RDKit also allows for the assigning of absolute stereochemistry of a molecule. Looking at @ or @@ for chiral centers or / or \ for double bonds isn’t very helpful.
RDKit Chem.FindMolChiralCenters method identifies all chiral centers and indicates the atom number where found. Keep in mind this is RDKit numbering and not IUPAC numbering.
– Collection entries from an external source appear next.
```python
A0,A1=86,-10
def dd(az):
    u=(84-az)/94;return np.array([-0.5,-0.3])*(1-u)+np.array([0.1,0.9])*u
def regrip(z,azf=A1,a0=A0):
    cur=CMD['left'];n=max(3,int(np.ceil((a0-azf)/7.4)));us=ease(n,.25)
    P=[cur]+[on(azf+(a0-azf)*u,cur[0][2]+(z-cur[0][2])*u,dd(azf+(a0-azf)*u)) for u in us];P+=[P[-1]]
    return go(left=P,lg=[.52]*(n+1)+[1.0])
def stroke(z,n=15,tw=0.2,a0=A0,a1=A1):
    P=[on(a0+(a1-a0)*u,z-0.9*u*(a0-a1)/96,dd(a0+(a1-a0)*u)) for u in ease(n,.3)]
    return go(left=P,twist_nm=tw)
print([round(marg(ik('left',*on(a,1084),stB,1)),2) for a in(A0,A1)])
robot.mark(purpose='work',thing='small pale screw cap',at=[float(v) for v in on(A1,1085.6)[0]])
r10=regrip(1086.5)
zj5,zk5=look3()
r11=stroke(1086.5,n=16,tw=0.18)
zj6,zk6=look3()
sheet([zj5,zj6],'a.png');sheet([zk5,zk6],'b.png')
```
To obtain the stereochemistry of double bonds, we can iterate through the bonds and obtain the stereochemistry using the GetStereo() bond method as shown in the following code cell. There are three possible outputs list below.
Output |
Description |
|---|---|
STEREONONE |
No stereochemistry (often not a double bond) |
STEREOE |
E stereochemistry |
STEREOZ |
Z stereochemistry |
pentenol = Chem.MolFromSmiles('O[C@@H](C)/C=C/C')
print(Chem.FindMolChiralCenters(pentenol))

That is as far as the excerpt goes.